Descendo as escadas, vejo minha mãe com Ethan conversando sobre algo que parecia ser sobre o futuro dele. Faculdade e trabalho. E ao me ver, minha mãe se retira.
— Bom... Não vou mais atrapalhar vocês. — Ela diz, colocando a cadeira no lugar.
— Sem problemas! — Ethan diz.
— Ah, e Tessa... — Ela me chama e me viro em sua direção.
— Vou arrumar seu quarto. — Ela diz.
Tento protestar. Meu quarto já está arrumado. Arrumo sempre que me levanto da cama. Não sou de deixar muitas coisas fora do lugar.
— Mas, mãe. O meu quarto não está bagun... — Digo e sou interrompida por ela.
— Shiii... Quietinha! -— Ela sussurra. E me dá uma piscadela, já subindo as escadas para o primeiro andar, novamente.
Minha mãe me coloca em cada situação...
— Bem... Por onde começamos? — Interpelo.
— Comecei a entender o assunto em casa. Estava estudando e vim só tirar algumas dúvidas com você. — Ele diz.
— Que bom. Dúvidas sobre...? — Interpelo.
— Sobre o caldo nutritivo usado para pôr no frasco. — Ele responde.
—Ah, sim! Claro! Eu vou achar a página do livro e ver algumas coisas no caderno sobre isso.
Admito. É um pouco difícil me concentrar com ele por perto. O estranho é que a partir de um determinado momento, desde quando conheci Ethan de verdade, comecei a me sentir assim.
— Aqui! — Mostro a ele sobre o assunto. — Então, vamos começar.

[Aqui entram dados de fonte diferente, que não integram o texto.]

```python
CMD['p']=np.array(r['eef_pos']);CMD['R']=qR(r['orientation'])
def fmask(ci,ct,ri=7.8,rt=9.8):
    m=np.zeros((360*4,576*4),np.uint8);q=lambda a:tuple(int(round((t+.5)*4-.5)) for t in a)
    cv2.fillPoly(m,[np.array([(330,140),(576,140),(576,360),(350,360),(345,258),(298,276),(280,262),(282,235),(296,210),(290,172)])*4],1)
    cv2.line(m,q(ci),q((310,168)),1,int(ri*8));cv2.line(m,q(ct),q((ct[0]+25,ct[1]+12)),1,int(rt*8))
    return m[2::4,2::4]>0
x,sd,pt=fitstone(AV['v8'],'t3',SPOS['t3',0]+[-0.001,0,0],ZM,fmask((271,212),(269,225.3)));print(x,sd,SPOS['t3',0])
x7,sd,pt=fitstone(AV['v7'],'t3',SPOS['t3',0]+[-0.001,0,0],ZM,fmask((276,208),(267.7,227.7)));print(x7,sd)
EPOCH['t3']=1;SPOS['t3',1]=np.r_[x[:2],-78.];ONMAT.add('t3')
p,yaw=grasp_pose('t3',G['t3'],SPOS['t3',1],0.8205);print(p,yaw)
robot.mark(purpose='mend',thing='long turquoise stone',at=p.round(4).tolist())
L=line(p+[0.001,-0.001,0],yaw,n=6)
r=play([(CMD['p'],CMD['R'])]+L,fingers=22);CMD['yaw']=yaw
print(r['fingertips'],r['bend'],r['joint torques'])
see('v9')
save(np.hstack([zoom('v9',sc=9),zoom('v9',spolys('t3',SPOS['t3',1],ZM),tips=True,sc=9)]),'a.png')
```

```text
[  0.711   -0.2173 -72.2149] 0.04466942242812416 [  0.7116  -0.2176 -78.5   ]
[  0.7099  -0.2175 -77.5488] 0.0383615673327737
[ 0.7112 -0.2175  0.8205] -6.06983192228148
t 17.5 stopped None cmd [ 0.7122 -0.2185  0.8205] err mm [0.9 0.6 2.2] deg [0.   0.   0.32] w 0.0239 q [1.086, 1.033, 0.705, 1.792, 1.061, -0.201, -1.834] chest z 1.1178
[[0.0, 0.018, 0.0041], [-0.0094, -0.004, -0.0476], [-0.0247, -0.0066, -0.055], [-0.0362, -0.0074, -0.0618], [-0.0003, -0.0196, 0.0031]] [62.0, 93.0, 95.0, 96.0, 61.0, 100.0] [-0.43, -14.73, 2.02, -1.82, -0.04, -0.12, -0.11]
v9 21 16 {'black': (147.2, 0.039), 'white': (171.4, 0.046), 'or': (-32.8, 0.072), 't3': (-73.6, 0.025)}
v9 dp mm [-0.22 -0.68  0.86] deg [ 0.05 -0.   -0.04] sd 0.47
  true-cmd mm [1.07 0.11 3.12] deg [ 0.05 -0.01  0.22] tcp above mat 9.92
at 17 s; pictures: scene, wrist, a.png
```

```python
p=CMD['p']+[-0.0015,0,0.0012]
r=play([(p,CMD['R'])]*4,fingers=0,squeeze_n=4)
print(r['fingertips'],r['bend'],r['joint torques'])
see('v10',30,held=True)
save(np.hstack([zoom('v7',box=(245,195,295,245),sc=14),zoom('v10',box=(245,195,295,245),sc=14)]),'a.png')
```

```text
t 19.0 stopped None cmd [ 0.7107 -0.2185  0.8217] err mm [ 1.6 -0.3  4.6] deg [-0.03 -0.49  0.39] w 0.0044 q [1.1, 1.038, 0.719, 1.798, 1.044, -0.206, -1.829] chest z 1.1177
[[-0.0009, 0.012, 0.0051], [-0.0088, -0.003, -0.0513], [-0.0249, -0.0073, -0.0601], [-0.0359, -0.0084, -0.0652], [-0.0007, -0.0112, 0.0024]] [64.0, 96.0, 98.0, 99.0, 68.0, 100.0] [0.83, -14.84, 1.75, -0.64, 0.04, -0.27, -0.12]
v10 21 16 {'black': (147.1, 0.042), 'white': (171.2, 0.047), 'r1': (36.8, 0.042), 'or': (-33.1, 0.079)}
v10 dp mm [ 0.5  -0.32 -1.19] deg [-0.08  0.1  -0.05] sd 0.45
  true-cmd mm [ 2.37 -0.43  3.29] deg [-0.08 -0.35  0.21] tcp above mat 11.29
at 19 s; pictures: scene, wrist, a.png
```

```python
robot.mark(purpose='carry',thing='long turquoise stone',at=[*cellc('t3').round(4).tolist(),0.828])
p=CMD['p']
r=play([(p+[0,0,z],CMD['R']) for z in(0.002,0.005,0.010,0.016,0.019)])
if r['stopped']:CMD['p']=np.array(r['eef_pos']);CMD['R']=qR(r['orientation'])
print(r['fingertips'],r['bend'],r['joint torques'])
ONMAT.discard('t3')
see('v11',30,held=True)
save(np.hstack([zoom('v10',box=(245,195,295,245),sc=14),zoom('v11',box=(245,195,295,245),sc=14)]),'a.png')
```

Tirei as dúvidas dele quanto ao que falávamos sobre a disciplina. Com paciência e explicando com máximos detalhes para que ele entendesse, fomos das 8:18 da manhã até 11:13, falando sobre toda a origem da vida e todos os testes que vários estudiosos fizeram em busca de um único objetivo: Saber de onde e como existiram os primeiros seres vivos.
— Ótimo! Acho que, agora, eu entendi tudo. — Ele diz.
— Que bom! Fico feliz em ajudar! — Afirmo, sorrindo, parecendo uma boba.
Uma mensagem chega no celular dele.
— É minha mãe. Eu tenho que ir agora. — Ele fala, já guardando o celular no bolso.
Nos levantamos e ele pegou sua mochila que estava no sofá.
Sinto meu coração bater tão forte, outra vez.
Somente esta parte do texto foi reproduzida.